X
Darsteller: Mia Goth, Jenna Ortega, Martin Henderson, Brittany Snow
Regie: Ti West
Dauer: 105 Minuten
FSK: freigegeben ab 12 Jahren
Website: www.capelight.de/x
Facebook: facebook.com/capelightpictures
Wenn der amerikanische Regisseur, Drehbuchautor und Filmeditor Ti West, der sich vor allem mit Horrorfilmen wie “The Innkeepers – Hotel des Schreckens” oder “The House of the Devil” einen Namen gemacht hat, nach mehreren Jahren der Arbeit für das Fernsehen bzw. Streaming-Plattformen wieder einen Kinofilm vorlegt und dieser vom angesehenen Independent-Erfolgsstudio A24 (“Hereditary – Das Vermächtnis”, “Midsommar”) produziert wird, dann ist die Erwartungshaltung groß. Dieser wird sein neuer Streifen “X” allerdings gerecht.

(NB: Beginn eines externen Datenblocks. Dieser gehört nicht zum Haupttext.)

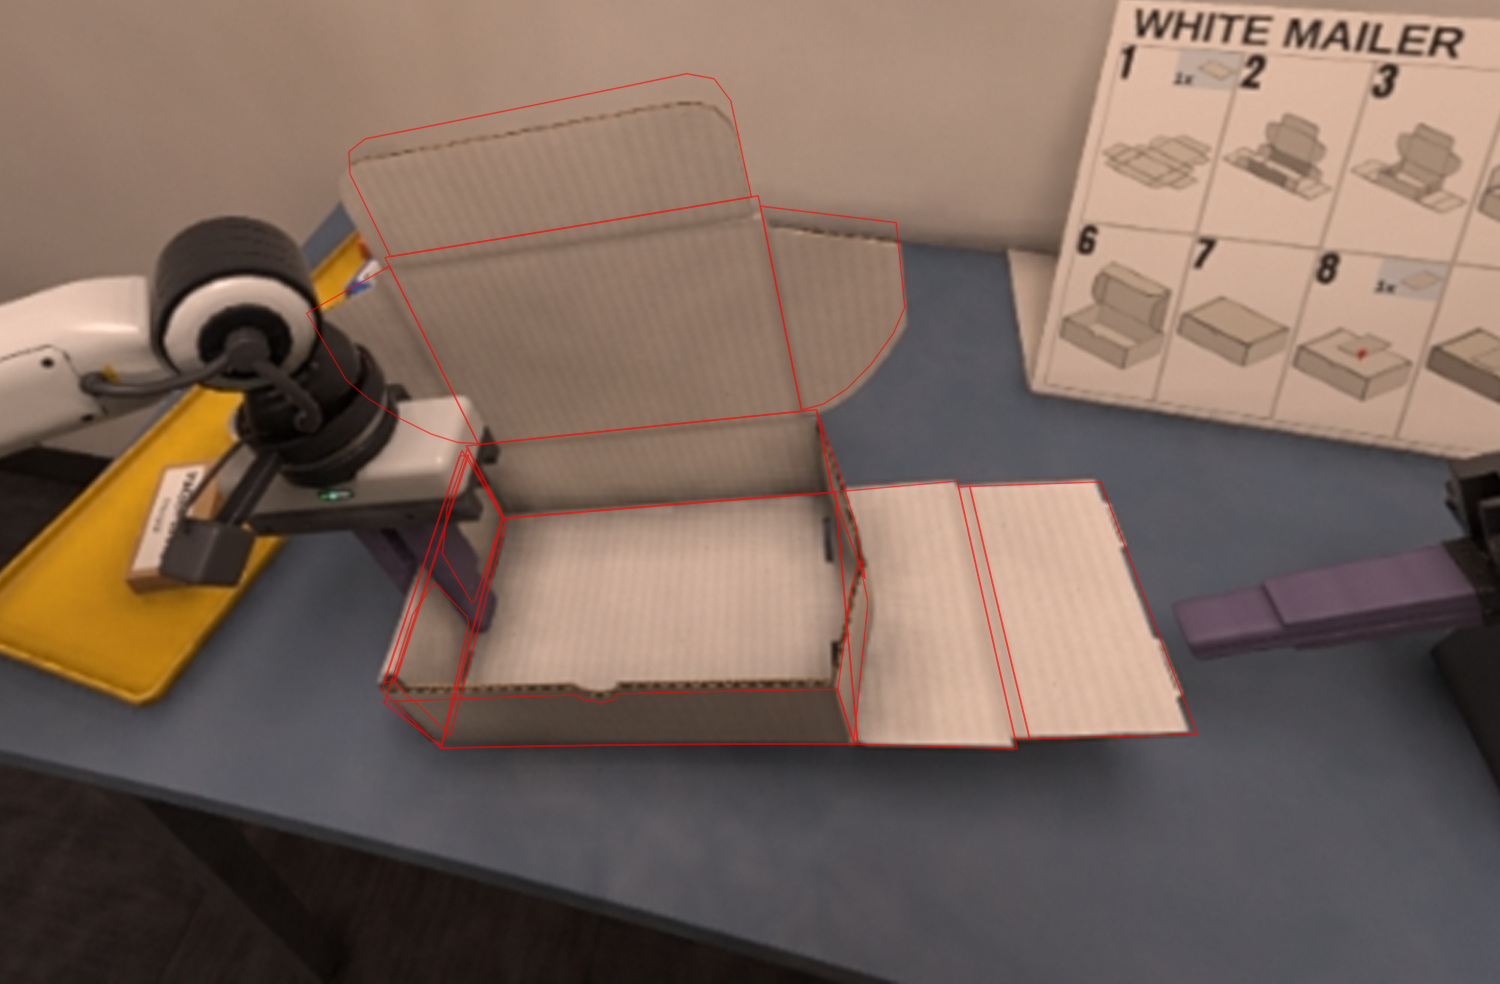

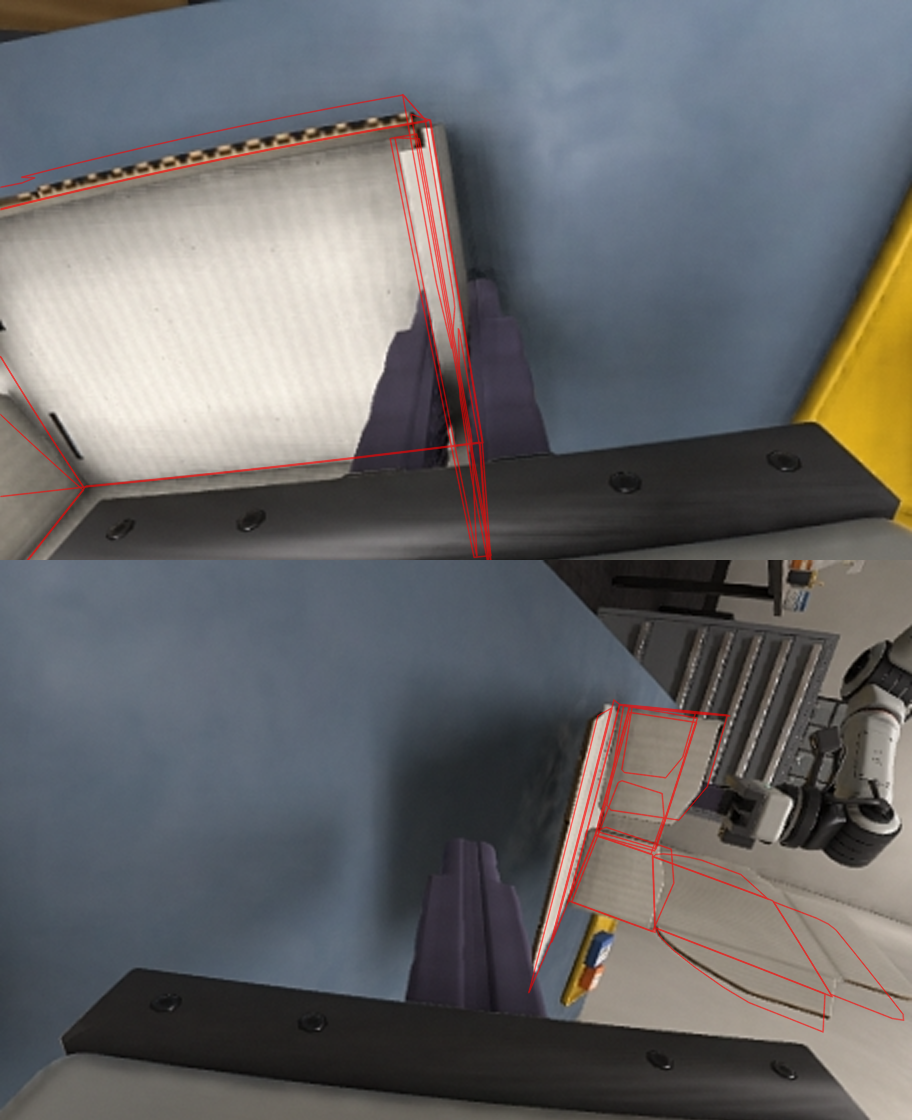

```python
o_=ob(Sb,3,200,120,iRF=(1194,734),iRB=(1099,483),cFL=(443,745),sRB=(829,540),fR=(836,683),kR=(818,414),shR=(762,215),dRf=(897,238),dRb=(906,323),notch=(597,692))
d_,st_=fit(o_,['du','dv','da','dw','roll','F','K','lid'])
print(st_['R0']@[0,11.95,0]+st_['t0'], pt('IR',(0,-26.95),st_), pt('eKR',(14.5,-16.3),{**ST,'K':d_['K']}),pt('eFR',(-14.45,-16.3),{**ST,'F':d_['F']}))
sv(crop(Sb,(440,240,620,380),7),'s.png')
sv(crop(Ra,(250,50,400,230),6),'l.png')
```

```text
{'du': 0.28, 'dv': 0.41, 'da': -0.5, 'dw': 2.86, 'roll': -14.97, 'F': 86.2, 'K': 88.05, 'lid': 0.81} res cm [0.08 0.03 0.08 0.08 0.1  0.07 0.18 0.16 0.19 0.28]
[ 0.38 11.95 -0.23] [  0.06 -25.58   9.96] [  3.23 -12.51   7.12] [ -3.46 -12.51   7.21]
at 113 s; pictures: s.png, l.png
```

Als sich eine sechsköpfige Gruppe junger Filmschaffender 1979 im Kleinbus auf zu einem abgelegenen Farmhaus in Texas macht, hat sie wenig Equipment, aber viel Ambitionen im Gepäck, schließlich will man mit “The Farmer’s Daughters” einen Porno drehen, und dieses Genre boomt gerade mächtig. Während die kokainsüchtige Stripperin Maxine Minx (Mia Goth) daran glaubt, der von ihrem selbstverliebten Freund Wayne Gilroy (Martin Henderson) produzierte Schmuddelfilm sei für beide nur eine notwendige Zwischenstation auf dem Weg zum großen Ruhm, scheint die affektiertere, aber realistischere Bobby-Lynne Parker (Brittany Snow) mit ihrem ebenso sexsüchtigen Lover Jackson Hole (Scott Mescudi – besser bekannt als Rapper Kid Cudi) im Genre genau richtig aufgehoben. Für optimale Bilder und Stimmung soll Regisseur und Kameramann RJ Nichols (Owen Campbell) sorgen, schließlich hat er Jean Luc Godards Stil studiert und bringt einige Einflüsse großen Kinos mit – samt seiner Freundin Lorraine Day (Jenna Ortega), die Pornos eigentlich gar nicht zugeneigt ist, ihre Wertvorstellungen aber RJ zuliebe mal beiseite räumt, um als Mikrofonhalterin und auch sonst am Set zu unterstützen.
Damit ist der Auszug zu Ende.